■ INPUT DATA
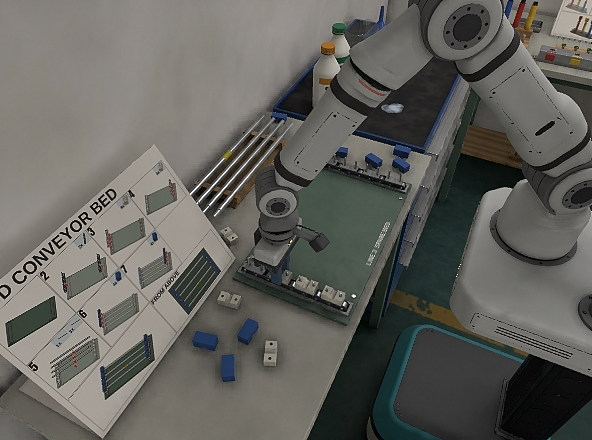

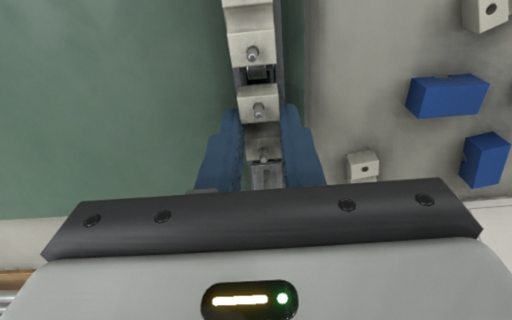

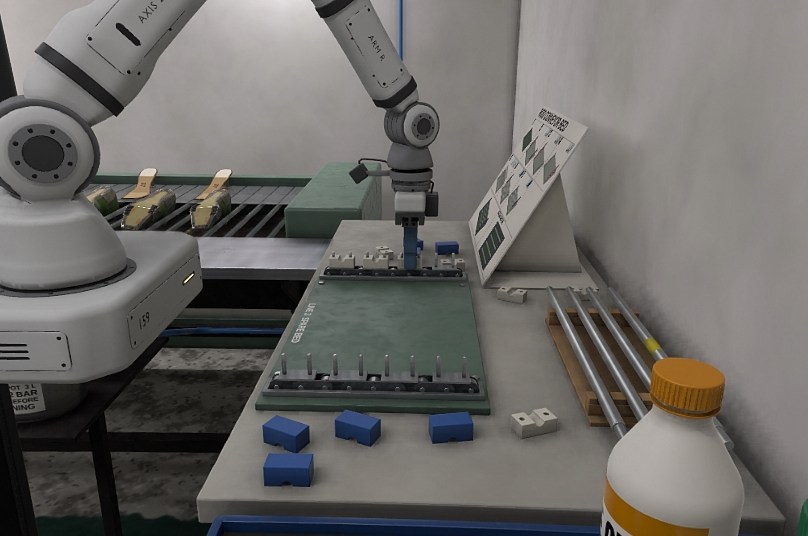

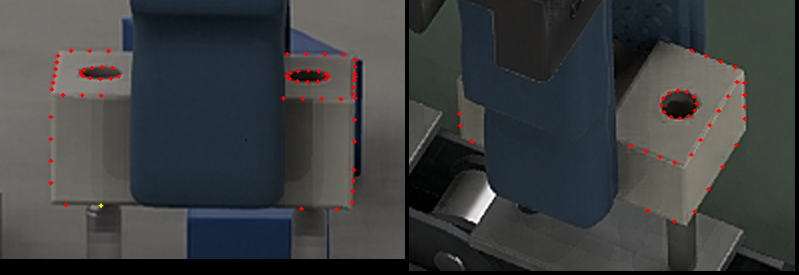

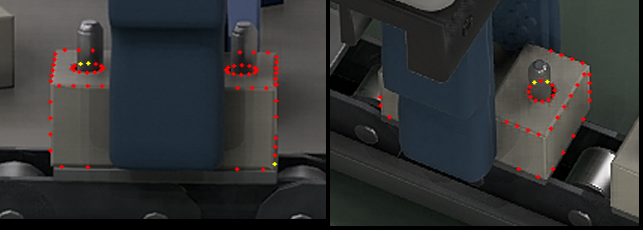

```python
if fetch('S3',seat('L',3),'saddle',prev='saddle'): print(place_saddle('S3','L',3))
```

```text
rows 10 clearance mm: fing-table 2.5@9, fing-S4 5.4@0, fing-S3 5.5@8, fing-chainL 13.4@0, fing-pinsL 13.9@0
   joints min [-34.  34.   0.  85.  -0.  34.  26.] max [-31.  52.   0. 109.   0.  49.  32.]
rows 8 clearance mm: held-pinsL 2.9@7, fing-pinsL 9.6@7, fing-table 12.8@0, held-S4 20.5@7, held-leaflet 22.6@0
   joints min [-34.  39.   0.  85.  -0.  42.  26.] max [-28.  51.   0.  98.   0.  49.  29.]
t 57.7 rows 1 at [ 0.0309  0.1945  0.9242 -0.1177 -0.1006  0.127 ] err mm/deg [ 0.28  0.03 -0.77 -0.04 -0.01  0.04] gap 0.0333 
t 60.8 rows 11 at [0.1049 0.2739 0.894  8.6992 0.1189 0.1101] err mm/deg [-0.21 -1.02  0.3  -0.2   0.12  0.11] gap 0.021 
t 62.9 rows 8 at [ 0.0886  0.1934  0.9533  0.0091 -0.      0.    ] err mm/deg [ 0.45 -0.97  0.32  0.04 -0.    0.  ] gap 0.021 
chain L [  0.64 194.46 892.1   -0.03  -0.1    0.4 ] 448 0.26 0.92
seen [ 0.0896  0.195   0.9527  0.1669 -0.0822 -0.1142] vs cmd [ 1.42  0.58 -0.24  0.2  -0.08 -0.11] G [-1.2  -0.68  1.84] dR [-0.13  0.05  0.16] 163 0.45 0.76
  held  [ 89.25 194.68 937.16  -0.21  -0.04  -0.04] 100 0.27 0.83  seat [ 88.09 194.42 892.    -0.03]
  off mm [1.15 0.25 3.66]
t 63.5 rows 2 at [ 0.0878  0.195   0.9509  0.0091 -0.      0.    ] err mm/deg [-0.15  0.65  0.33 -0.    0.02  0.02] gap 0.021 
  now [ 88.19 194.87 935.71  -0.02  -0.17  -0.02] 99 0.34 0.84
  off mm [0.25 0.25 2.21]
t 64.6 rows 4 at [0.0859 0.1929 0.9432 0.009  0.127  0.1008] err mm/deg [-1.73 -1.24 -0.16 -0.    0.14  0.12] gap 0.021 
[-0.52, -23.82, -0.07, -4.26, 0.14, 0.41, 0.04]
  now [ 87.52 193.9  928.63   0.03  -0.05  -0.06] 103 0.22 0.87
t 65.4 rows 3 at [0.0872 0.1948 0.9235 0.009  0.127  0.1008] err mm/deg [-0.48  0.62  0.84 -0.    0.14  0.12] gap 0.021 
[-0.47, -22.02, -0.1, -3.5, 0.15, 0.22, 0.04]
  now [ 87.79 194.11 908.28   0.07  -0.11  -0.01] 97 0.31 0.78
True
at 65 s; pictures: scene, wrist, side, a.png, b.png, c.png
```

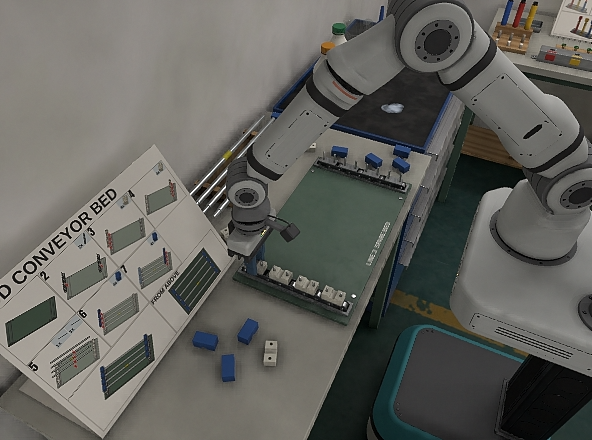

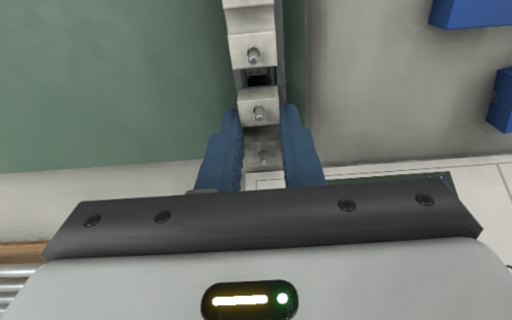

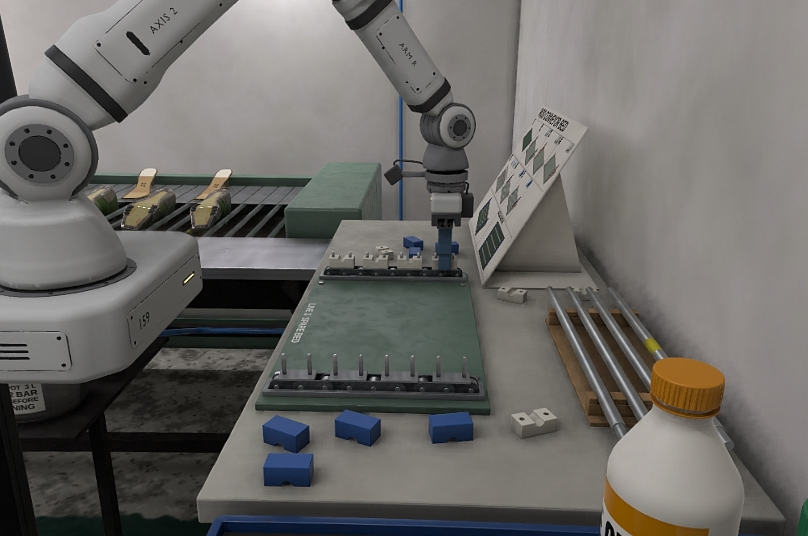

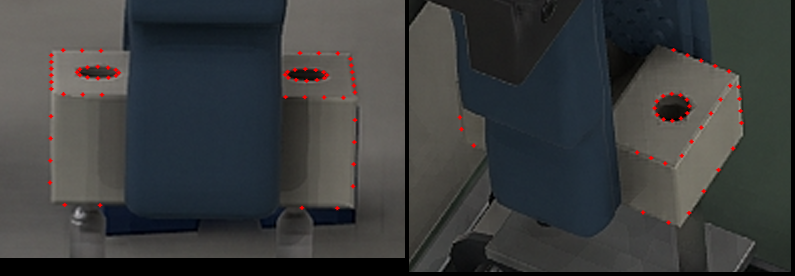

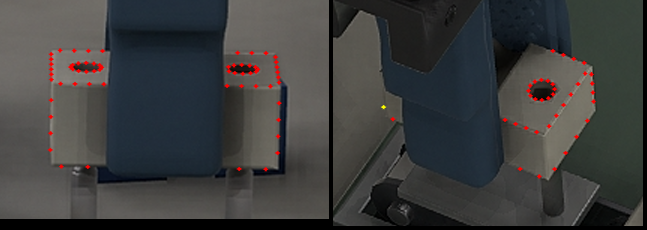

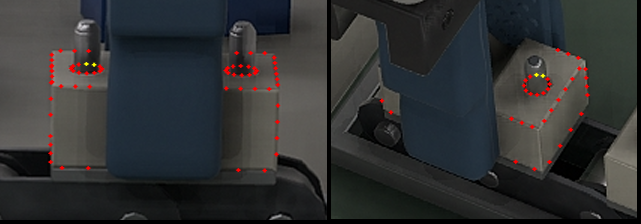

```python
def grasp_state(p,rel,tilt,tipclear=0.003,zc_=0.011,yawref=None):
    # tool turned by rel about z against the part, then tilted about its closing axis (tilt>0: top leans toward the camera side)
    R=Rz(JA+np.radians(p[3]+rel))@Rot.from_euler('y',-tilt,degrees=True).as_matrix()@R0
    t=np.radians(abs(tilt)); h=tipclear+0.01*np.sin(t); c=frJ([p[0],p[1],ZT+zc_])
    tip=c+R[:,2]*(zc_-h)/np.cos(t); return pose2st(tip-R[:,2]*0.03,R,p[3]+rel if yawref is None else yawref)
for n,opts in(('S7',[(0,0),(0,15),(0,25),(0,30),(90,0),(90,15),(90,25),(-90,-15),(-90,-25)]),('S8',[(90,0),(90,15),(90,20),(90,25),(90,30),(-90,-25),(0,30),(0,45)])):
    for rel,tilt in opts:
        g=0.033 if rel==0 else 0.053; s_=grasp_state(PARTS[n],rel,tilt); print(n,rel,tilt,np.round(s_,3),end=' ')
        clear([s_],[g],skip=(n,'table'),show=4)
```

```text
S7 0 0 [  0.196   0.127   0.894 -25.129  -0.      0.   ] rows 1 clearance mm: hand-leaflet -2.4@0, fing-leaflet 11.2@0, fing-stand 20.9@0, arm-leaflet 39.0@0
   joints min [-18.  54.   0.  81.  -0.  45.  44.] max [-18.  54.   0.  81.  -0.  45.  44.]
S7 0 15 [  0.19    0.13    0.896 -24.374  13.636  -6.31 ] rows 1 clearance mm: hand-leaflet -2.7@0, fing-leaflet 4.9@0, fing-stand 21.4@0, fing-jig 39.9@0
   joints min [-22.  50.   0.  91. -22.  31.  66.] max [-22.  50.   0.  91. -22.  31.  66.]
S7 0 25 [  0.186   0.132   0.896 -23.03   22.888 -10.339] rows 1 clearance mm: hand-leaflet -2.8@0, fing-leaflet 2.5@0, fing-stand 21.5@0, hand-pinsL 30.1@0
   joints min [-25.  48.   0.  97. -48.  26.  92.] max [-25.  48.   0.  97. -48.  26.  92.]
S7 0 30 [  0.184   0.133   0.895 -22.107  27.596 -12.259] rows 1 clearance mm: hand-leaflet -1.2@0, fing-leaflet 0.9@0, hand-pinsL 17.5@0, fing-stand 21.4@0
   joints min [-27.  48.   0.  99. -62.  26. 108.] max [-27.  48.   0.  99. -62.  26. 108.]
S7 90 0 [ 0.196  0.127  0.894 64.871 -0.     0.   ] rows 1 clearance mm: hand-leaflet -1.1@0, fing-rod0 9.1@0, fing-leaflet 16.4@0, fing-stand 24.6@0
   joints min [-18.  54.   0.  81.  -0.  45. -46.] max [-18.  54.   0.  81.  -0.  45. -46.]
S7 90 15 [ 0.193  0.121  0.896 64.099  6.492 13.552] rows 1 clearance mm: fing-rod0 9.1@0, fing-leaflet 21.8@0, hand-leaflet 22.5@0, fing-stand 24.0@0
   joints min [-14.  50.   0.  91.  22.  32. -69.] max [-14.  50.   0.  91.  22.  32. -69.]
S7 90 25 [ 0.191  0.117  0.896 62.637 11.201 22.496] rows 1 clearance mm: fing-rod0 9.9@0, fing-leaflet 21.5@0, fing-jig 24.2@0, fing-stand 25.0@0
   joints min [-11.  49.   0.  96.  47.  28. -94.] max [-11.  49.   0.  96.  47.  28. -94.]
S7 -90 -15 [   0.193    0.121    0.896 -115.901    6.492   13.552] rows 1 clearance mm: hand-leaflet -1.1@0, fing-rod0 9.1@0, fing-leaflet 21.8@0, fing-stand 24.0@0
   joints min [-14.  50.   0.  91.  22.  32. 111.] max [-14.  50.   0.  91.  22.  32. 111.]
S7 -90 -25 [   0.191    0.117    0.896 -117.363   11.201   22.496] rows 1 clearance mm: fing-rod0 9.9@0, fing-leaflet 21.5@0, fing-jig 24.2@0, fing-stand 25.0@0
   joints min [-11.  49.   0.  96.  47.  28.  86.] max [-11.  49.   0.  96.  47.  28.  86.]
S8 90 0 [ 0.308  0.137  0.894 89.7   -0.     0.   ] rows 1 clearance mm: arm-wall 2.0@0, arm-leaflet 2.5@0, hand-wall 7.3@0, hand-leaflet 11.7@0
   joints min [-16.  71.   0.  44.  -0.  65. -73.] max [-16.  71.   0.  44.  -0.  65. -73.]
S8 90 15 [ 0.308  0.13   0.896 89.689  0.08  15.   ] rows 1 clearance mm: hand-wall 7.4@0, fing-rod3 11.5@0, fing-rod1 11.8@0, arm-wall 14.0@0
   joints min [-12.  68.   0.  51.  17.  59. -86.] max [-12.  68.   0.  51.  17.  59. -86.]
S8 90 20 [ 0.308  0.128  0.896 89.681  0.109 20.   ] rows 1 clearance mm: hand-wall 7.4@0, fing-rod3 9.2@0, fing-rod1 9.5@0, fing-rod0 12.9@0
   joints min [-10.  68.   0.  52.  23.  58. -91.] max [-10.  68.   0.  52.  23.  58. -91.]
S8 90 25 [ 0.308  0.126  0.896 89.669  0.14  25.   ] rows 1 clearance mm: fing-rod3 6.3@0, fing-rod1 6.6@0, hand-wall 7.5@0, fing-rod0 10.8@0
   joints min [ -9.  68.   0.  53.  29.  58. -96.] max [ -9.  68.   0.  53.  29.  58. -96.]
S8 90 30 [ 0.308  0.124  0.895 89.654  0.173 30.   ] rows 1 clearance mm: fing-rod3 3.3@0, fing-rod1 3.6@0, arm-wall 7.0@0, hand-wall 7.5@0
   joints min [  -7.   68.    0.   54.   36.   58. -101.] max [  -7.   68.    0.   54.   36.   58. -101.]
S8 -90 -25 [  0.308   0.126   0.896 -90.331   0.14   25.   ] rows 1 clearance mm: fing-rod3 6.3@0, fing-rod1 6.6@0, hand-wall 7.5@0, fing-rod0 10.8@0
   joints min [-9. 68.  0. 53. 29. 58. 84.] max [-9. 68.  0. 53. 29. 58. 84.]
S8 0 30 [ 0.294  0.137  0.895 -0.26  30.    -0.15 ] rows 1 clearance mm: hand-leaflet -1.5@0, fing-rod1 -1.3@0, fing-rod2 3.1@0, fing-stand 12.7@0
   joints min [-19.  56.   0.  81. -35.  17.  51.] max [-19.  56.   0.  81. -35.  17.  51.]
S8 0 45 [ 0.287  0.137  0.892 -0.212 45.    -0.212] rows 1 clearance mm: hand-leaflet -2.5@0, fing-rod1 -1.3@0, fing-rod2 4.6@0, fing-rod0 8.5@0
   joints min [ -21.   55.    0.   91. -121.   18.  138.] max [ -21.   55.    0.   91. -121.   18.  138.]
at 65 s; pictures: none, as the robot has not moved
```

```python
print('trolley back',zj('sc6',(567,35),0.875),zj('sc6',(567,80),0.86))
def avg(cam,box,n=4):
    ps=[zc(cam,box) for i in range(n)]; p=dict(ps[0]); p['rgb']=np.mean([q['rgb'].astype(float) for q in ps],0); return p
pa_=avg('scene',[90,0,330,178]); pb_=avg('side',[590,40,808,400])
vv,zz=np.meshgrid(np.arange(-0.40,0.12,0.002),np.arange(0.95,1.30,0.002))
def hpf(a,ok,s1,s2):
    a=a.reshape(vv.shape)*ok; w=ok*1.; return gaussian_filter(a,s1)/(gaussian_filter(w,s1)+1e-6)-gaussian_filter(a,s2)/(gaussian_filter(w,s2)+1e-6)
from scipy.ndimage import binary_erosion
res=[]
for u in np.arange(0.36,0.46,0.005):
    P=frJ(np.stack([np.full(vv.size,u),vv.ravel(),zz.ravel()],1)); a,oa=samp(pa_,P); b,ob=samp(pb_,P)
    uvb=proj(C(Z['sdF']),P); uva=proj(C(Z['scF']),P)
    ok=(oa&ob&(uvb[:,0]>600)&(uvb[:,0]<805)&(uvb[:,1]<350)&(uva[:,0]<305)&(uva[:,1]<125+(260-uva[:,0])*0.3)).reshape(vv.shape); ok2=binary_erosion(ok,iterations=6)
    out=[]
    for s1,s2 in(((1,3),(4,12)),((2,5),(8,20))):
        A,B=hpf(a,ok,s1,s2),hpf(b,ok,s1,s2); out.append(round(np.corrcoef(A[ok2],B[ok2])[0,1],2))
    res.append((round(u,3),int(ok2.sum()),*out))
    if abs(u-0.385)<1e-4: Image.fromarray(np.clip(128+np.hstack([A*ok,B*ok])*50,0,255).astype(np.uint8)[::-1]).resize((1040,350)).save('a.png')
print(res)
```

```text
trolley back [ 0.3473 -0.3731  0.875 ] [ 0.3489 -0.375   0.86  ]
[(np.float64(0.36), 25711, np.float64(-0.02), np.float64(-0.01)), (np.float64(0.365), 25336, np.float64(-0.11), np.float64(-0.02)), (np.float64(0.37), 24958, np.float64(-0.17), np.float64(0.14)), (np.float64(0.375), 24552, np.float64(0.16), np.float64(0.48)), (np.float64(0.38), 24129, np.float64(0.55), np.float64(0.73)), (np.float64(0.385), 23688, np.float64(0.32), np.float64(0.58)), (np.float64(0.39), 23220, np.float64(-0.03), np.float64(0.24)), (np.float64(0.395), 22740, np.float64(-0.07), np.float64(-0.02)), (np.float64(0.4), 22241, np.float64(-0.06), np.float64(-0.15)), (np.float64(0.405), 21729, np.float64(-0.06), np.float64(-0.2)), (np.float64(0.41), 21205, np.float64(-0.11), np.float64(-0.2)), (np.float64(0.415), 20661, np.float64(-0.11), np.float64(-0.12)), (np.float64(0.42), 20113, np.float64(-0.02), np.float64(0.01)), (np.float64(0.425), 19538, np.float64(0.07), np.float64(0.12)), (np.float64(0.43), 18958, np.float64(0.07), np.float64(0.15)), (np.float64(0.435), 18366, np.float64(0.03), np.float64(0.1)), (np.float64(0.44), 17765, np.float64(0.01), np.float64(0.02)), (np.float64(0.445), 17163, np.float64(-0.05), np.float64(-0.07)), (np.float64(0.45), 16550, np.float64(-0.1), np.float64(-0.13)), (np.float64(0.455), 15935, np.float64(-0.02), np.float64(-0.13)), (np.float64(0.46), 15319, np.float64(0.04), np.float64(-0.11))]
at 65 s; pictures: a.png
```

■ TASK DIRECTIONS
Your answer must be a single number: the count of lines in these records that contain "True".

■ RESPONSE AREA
2